This diary is cross posted tomy blog, where you will find links to the full NYT obit, the online bio on Harold Norse, and a link to a web site for the late, great queer beat poet icon.
On the Gays Without Borders listserv this morning, longtime independent and progressive journalist Doug Ireland sent along today's New York Times obit on queer beat poet icon Harold Norse. Ireland questioned the originality of the obit in his note:
Harold Norse was a fine gay poet. I hope our bloggers and publications will note his passing and salute his considerable talent. The following NY Times obit from Friday seems to have drawn heavily on (plagiarized?) the Norse entry in the online LGBT Encyclopedia, http://www.glbtq.com/... , which is better and more extensive. -- Doug Ireland
HAROLD NORSE, A BEAT POET, DIES AT 92
By WILLIAM GRIMES
The New York Times, June 13, 2009
Harold Norse, a poet who broke new ground beginning in the 1950s by exploring gay identity and sexuality in a distinctly American idiom relying on plain language and direct imagery, died on Monday in San Francisco. He was 92.
The death was confirmed by Todd Swindell, a friend. ...
Until Ireland called my attention to the online Norse bio, I didn't know about it, and after reading and comparing it to what Grimes wrote in the Times, I can see that it influenced what he wrote and don't see evidence of plagiarism.
Still, I wondered how Grimes would react to Ireland's note and sent him an email:
do you have a response to ireland's contention that you drew from, maybe plagiarized, a web bio for harold norse?
i'd like to include a reaction from you, or the times, for a post to my blog about doug's questioning about what you wrote.
lemme know if you have a comment to make on this matter. thanks.
Here's Grimes' reply:
I have no particular reaction to this charge. I did the kind of research that anyone would do in trying to put together a chronology of Norse's life. I certainly relied on the bio you refer to, on conversations with people who knew Norse, and on any scrap of information I could turn up from other sources as well.

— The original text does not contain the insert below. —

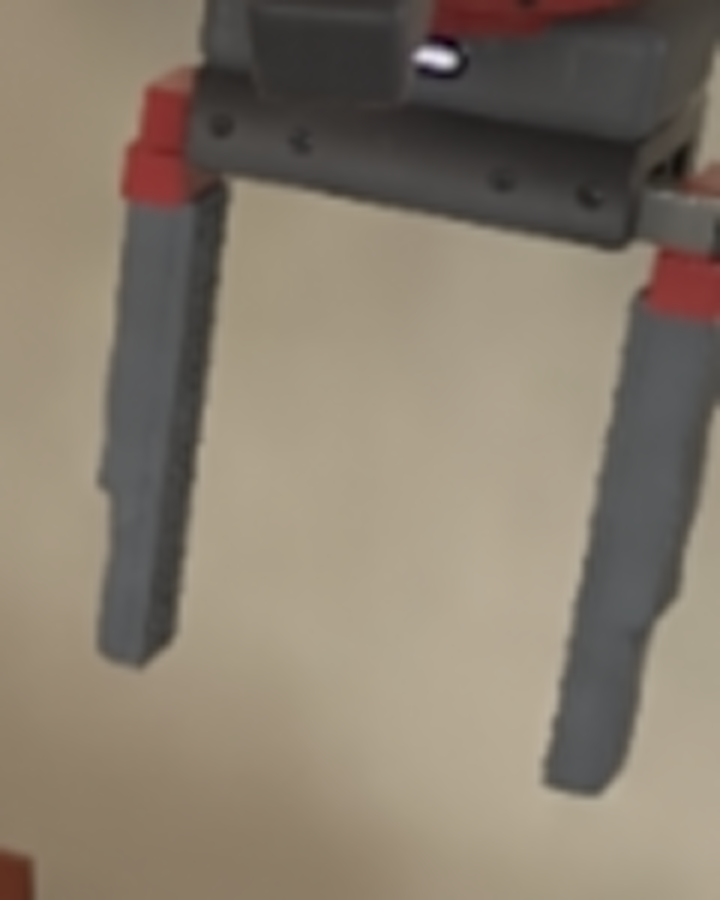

Obviously, a brief obit is going to cover most of the same facts as any other account of his life. I do not see the problem. I am sure that whoever wrote the biography referred to here did much the same thing. The facts did not come from a vacuum, after all.
History, of whatever kind, gets written from previous sources. I hope that answers your question.
Yes, it does, and nice of Grimes to shed some light in on what goes into writing an obit for the Times.